How should collections of children's books be organized to enable children to find the book(s) they want?  A typical way to do so is by author's name and by level of reading ability.  The ICDL is finding that children don't look for books this way. "I want a book that makes me happy." "I want a blue book about dogs that isn't too long." "I want a book from where grandma's from."  These are representative questions of some of the desires for books that children express to the ICDL, and its on-line presence is organized and searchable in a way that can help meet such demands.   Observing that children are not well served by most existing dictionaries, Bederson and his colleagues use definitions from children themselves, and then enable children to rate each other's definitions. By incorporating teams of children into all stages of the design and development of the various component parts of the library, the ICDL team is able to be guided by what children want, and how children act.  Given the strong research focus of project principals, findings from the ICDL experience are being well documented and made publicly available.

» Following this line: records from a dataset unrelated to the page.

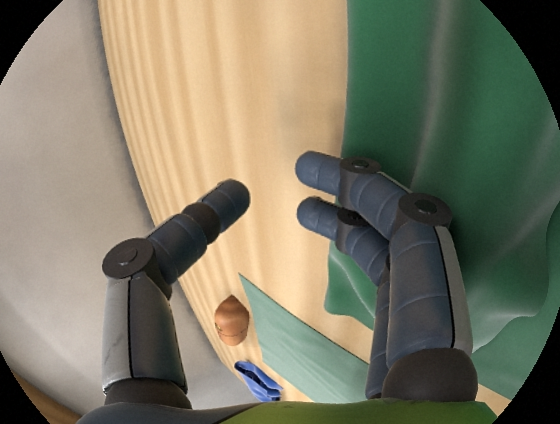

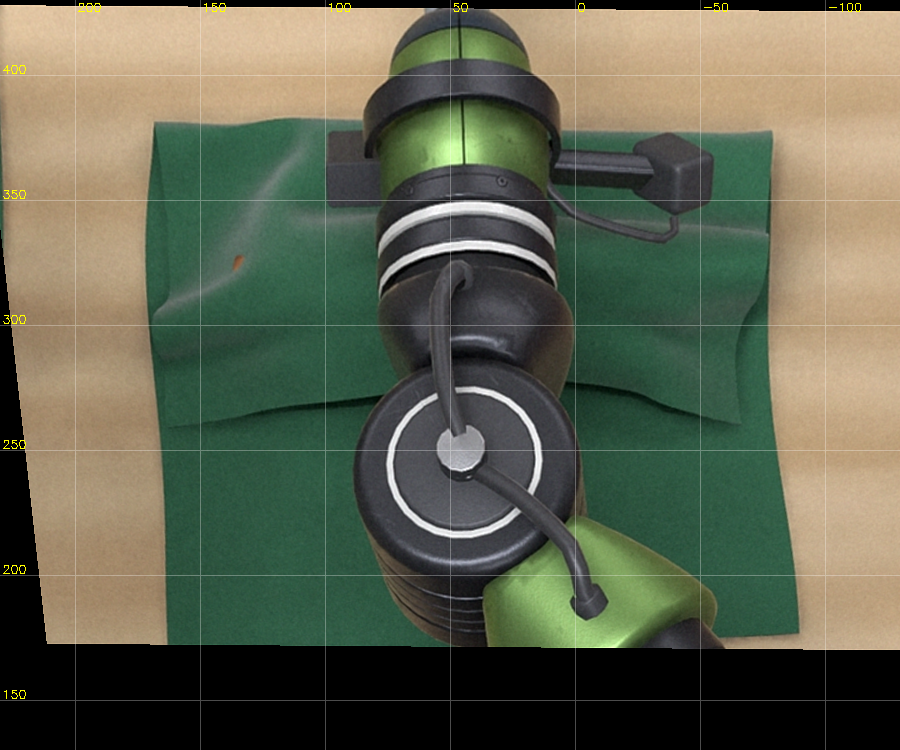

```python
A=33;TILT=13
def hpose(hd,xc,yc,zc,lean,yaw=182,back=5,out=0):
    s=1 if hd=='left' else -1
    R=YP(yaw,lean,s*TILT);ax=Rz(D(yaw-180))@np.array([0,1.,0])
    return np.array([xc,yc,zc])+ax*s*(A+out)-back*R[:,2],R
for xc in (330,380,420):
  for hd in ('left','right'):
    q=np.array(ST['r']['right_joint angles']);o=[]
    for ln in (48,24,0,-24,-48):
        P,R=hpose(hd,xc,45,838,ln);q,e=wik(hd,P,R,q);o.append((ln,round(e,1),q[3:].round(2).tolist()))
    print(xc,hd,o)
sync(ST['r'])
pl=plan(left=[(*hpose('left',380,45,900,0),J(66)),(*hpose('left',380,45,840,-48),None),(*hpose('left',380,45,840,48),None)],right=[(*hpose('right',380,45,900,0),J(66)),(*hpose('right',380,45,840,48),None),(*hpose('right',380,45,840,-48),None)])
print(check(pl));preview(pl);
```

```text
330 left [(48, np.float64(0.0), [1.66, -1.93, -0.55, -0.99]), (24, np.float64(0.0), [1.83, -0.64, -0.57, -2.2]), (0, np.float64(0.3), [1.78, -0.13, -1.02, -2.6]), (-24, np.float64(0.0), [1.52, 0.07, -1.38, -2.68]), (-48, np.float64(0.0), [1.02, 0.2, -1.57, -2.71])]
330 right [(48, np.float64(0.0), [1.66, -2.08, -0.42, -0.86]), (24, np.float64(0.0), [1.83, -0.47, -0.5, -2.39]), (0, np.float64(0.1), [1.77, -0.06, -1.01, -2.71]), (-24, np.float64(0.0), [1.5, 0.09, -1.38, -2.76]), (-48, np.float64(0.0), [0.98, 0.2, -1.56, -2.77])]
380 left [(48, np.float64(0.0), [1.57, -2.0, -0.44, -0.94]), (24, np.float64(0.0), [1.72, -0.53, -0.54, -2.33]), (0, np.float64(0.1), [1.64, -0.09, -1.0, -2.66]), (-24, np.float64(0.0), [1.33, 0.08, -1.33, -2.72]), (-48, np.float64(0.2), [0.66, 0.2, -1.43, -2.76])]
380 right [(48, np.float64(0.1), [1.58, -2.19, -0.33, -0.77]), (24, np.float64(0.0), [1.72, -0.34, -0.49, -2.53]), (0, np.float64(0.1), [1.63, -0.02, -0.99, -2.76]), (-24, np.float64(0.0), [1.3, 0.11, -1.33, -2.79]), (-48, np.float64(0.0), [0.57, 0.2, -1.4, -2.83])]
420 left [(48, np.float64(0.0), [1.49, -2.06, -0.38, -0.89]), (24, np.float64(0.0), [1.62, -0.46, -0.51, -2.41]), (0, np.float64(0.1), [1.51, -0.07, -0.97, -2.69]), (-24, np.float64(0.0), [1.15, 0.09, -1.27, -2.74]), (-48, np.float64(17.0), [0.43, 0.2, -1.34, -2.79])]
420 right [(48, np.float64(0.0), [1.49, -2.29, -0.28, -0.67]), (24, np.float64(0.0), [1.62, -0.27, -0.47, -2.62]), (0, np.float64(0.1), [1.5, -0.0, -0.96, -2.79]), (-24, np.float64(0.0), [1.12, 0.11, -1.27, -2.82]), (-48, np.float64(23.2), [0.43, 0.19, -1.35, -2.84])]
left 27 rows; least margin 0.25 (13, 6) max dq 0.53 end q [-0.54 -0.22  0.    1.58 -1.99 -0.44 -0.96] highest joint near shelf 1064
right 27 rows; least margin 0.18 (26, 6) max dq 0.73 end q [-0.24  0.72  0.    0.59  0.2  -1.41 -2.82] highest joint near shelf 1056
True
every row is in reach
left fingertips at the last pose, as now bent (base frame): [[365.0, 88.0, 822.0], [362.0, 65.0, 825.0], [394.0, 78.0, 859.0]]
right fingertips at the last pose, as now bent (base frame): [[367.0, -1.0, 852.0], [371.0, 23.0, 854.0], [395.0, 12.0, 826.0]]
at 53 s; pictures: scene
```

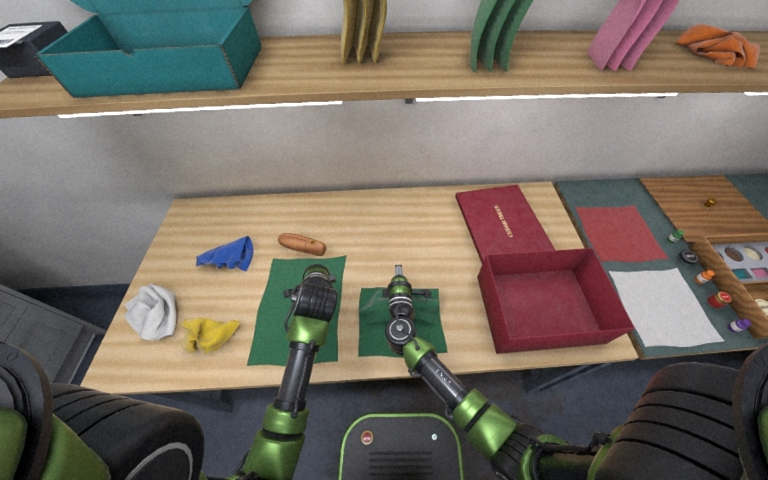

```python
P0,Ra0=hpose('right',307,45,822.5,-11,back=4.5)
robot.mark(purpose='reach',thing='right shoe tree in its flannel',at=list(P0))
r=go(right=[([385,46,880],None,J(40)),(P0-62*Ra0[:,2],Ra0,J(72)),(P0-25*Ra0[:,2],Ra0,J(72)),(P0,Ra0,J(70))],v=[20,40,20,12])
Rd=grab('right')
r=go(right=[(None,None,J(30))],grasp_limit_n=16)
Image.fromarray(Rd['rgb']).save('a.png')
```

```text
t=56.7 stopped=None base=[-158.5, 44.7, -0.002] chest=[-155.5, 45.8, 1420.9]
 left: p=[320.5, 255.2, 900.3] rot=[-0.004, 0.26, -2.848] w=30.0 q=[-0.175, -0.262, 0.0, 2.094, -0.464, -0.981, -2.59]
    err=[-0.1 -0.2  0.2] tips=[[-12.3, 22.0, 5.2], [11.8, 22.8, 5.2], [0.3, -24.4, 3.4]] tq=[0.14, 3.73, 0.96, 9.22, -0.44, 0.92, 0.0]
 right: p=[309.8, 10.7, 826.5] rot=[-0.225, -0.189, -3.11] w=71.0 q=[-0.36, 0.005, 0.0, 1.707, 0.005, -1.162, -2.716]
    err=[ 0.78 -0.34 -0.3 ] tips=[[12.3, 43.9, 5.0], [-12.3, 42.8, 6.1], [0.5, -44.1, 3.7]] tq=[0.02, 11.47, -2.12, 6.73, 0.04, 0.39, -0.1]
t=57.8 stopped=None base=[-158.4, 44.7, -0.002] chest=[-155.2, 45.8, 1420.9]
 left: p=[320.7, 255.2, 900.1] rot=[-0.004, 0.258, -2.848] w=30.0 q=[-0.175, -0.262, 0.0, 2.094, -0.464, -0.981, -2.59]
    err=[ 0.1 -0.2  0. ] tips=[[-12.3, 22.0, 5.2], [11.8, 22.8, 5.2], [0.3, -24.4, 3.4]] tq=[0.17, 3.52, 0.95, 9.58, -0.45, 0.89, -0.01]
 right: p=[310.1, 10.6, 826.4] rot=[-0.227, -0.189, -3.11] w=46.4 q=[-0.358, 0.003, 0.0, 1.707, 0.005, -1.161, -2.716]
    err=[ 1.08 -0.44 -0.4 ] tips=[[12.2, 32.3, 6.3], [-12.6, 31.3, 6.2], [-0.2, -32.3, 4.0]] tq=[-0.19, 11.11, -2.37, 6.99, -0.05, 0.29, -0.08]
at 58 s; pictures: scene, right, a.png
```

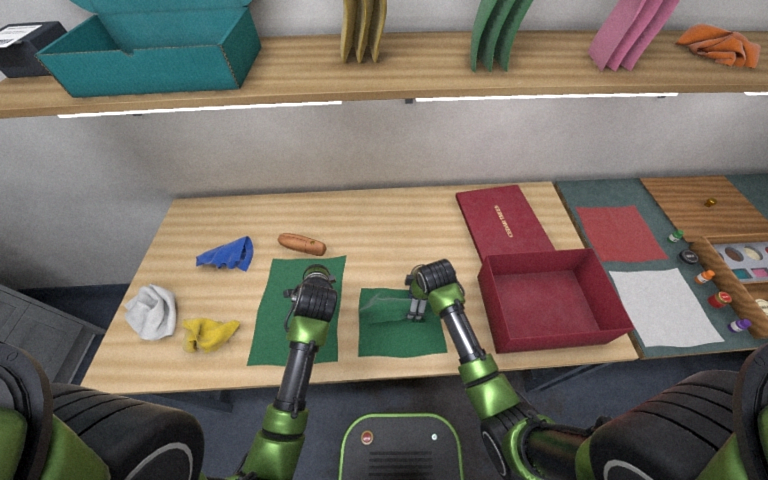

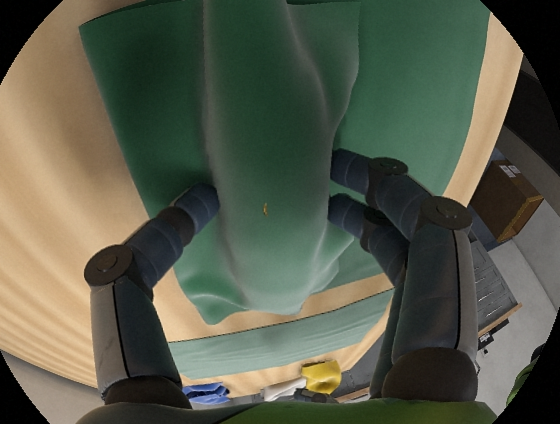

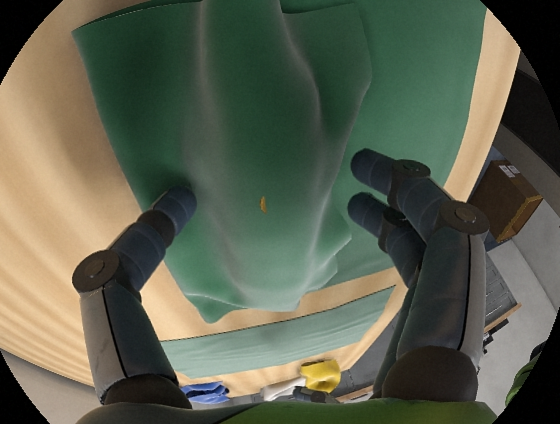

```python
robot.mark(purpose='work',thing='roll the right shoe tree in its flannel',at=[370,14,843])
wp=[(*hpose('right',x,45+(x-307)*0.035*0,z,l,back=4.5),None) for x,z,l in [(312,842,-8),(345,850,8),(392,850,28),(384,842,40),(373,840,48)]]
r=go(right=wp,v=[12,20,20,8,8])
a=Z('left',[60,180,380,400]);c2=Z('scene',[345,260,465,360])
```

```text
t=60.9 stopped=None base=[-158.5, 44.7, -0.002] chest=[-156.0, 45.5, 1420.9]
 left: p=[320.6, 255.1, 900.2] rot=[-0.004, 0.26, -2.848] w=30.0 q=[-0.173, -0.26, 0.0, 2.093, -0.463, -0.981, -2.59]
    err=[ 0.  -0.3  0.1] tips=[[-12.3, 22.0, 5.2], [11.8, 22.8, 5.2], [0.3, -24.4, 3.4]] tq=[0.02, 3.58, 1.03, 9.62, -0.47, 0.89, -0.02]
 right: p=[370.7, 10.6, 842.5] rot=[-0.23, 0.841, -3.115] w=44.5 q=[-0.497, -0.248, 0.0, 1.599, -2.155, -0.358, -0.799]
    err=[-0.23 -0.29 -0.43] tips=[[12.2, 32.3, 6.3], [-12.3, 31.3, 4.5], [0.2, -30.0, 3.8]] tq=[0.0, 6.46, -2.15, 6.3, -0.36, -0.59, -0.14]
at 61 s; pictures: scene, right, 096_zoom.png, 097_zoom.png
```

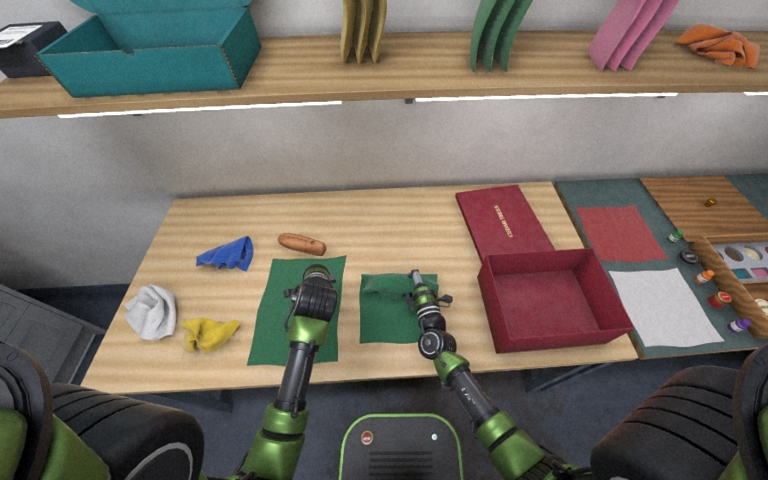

Acknowledging that information access via small mobile digital devices (like smart phones) is going to becoming increasingly important, the ICDL team released a free application for the iPhone as a way to explore what this particular form factor, with its various affordances and design challenges, might mean for children's reading.  Challenging many preconceived notions, Bederson noted that "Mobile is a place not only for consumption, but also for creative expression" and so earleir this year the ICDL also released a free iPhone app called StoryKit that allows children to author stories right on their (or presumably their parent's!) mobile phone.  (Bederson demonstrated that yes, this is indeed possible -- and not all that difficult!) 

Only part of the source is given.